By Steve Hunley

On Wednesday afternoon May 1, 2019, Knoxville-Knox County Planning released the long awaited Recode Draft 5. Recode Draft 4 came in at 287 pages. Draft 5 increased that by 48% to 425 pages. Despite the prior commitment of Knoxville City Council in the third city council workshop on Recode to hold another workshop with the public to review Draft 5, the city administration unilaterally decided to hold a Special Called Meeting on May 14 at 3:00 p.m. to vote on Recode Draft 5.  City council will vote on Recode Draft 5 without a workshop for city council members. It is unclear how the city council members are supposed to understand the new 138 pages other than just reading the long document by themselves.

Recode is the complete overhaul of all residential and commercial zoning in the City of Knoxville. It replaces sixty years of zoning with the now 425 page Recode Draft 5. If you do not know what Recode is, you are in the vast majority of the 180,000 people in Knoxville.

On Wednesday morning the WETR Real News 92.3 FM radio program veteran, political commentator and former co-leader of the Tennessee Conservative Union Kelvin Moxley joined long time property developer and real estate expert Victor Jernigan to announce their new radio program IPR, the intersection of politics and real estate which will be on every Saturday morning at 10:00 a.m. on WETR 92.3 FM.  Morning host Mr. Henry asked both Moxley and Jernigan how many people in Knoxville knew what Recode is. Moxley said three percent of the people in the city knew about Recode. Jernigan said four percent and no more than five percent. There has been much comment on the way the City of Knoxville chose to notify property owners.

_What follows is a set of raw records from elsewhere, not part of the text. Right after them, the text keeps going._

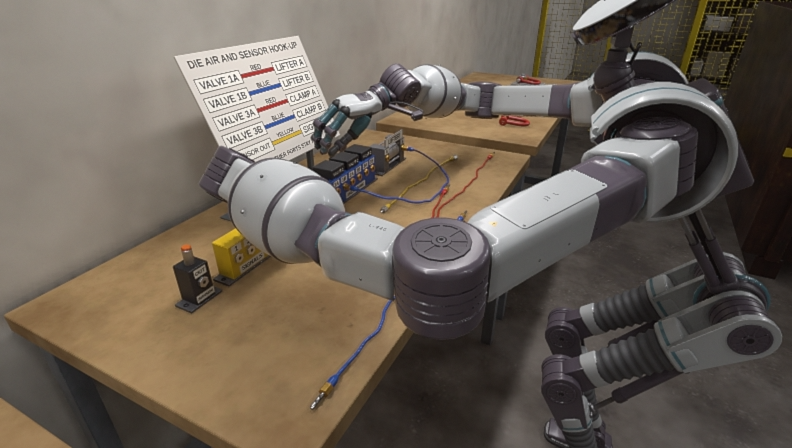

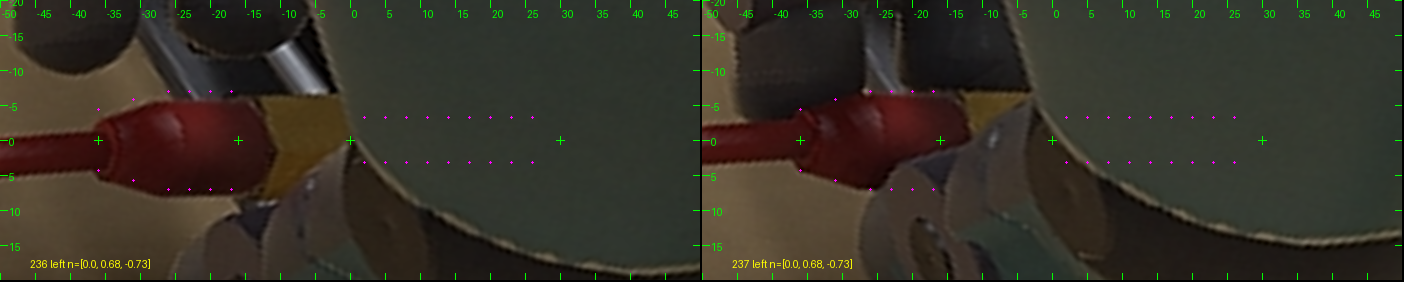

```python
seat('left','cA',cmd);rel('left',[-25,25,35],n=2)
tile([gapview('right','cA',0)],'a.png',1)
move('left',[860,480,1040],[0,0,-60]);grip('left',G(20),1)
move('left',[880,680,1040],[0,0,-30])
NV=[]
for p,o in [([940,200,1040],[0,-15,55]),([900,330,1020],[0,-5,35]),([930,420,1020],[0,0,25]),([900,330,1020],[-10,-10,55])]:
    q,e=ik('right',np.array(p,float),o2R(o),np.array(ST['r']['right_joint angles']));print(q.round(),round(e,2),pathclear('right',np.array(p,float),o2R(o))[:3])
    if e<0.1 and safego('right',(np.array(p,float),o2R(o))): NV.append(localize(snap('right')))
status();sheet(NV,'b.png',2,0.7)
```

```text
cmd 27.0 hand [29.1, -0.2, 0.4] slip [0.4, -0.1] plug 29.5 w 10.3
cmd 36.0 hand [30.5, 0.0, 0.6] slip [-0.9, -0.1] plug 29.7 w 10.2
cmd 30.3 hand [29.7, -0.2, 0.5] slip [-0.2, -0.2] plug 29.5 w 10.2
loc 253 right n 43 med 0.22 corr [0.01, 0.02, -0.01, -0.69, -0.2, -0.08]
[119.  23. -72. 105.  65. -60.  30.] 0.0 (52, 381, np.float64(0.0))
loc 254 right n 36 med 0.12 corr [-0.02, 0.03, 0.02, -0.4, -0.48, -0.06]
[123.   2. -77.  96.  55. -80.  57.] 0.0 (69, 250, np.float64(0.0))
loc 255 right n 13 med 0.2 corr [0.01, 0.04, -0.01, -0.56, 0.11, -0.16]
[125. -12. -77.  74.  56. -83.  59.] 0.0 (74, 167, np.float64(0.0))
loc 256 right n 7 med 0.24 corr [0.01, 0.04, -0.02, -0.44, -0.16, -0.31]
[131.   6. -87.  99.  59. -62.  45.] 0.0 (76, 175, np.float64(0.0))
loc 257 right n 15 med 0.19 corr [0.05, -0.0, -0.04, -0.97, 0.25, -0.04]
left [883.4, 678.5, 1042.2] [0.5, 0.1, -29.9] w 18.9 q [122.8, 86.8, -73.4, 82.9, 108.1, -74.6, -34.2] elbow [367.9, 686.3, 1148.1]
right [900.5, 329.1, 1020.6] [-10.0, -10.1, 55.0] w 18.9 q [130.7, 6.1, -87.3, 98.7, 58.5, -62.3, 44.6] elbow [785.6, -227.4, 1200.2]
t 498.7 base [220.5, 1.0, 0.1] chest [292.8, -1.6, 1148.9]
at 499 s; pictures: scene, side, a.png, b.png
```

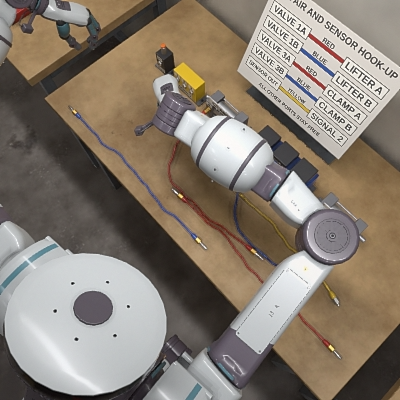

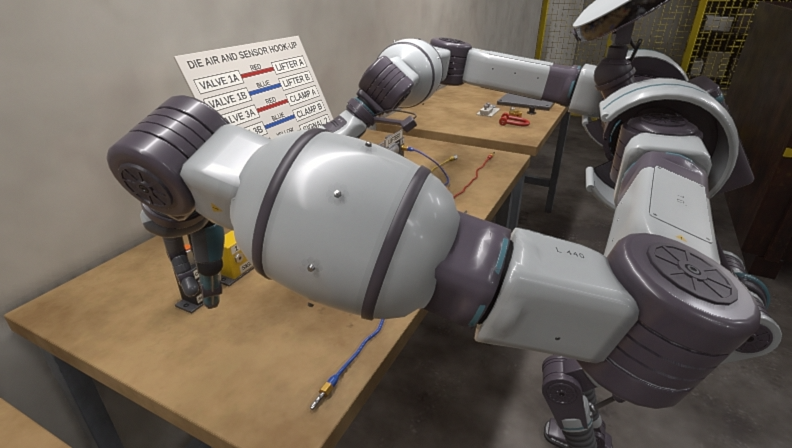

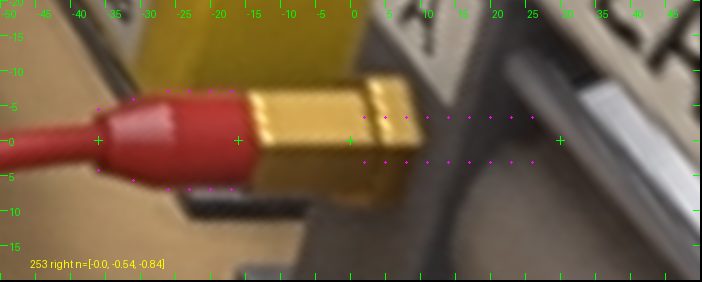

The Knoxville City Council passed unanimously emergency Ordinance O-187-2018 on December 18, 2018. The purpose of that ordinance was to state that the City of Knoxville did not have to notify property owners about Recode. In the second workshop in city council on Recode the council decided they would notify the 50,000 property owners affected even though Knoxville City Council claimed they had no requirement by law to do so. The Recode mailing notice that was sent out to property owners told them to go to https://recodeknoxville.com and enter their address to pull up a map they could look at. But it did not inform them if their property would be up-zoned or downzoned. If a property is up-zoned the property taxes will go up.

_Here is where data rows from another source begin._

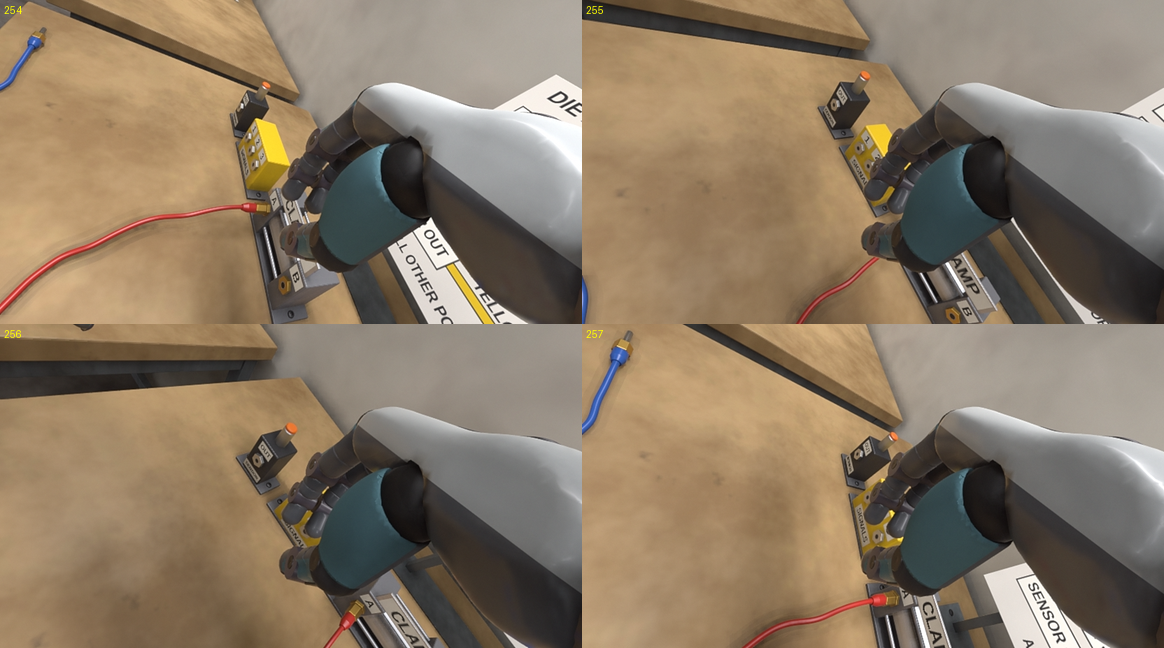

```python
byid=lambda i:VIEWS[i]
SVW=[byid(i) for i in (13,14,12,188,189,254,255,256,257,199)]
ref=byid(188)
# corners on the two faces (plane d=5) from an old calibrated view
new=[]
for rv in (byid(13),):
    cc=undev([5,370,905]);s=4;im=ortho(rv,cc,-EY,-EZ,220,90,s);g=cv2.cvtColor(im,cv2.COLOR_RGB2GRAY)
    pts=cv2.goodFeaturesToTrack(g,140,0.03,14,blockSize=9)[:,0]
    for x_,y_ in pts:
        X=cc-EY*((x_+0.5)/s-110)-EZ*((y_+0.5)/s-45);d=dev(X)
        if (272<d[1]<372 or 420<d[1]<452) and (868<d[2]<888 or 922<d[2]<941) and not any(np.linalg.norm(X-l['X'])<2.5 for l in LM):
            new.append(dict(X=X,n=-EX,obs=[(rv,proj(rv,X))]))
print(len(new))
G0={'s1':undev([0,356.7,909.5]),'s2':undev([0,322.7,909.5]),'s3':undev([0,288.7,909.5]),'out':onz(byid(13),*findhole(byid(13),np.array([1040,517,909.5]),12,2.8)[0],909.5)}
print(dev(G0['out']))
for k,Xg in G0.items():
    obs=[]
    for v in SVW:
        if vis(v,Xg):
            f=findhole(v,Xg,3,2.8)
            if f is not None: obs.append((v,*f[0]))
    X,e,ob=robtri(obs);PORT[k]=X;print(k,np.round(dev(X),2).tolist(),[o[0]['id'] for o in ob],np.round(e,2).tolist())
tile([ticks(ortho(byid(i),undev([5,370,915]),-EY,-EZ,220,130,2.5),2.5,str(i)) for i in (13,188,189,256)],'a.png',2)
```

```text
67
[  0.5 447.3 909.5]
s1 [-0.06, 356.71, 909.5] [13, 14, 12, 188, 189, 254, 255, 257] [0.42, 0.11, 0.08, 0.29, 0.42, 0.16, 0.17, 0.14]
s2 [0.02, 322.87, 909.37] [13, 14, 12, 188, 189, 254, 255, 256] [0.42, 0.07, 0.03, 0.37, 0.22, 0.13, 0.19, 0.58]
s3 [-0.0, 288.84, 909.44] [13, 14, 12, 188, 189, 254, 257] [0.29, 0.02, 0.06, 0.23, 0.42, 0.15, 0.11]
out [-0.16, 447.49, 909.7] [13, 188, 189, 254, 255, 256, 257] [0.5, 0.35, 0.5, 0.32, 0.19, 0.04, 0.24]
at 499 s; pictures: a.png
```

A look at the various drafts of Recode show a steady number of pages until the huge increase with Recode Draft 5. Recode Draft 1 came in at 213 pages. Recode Draft 2 came in at 225 pages. Recode Draft 3 came in at 210 pages. Recode Draft 4 at 287 pages. Recode Draft 5 at 425 pages.

There is no commentary at https://recodeknoxville.com as to why the final Recode Draft 5 increased so much in the number of pages. There is also no mention that there will be no public or private city council workshop to discuss Recode Draft 5. The City of Knoxville administration has made no comment on why the previously promised workshop on Recode Draft 5 was halted. There was a public notice of the Special Call Meeting on May 14 at 3:00 p.m. in the afternoon but only The Knoxville Focus and WETR 92.3 FM informed the public of this special called meeting.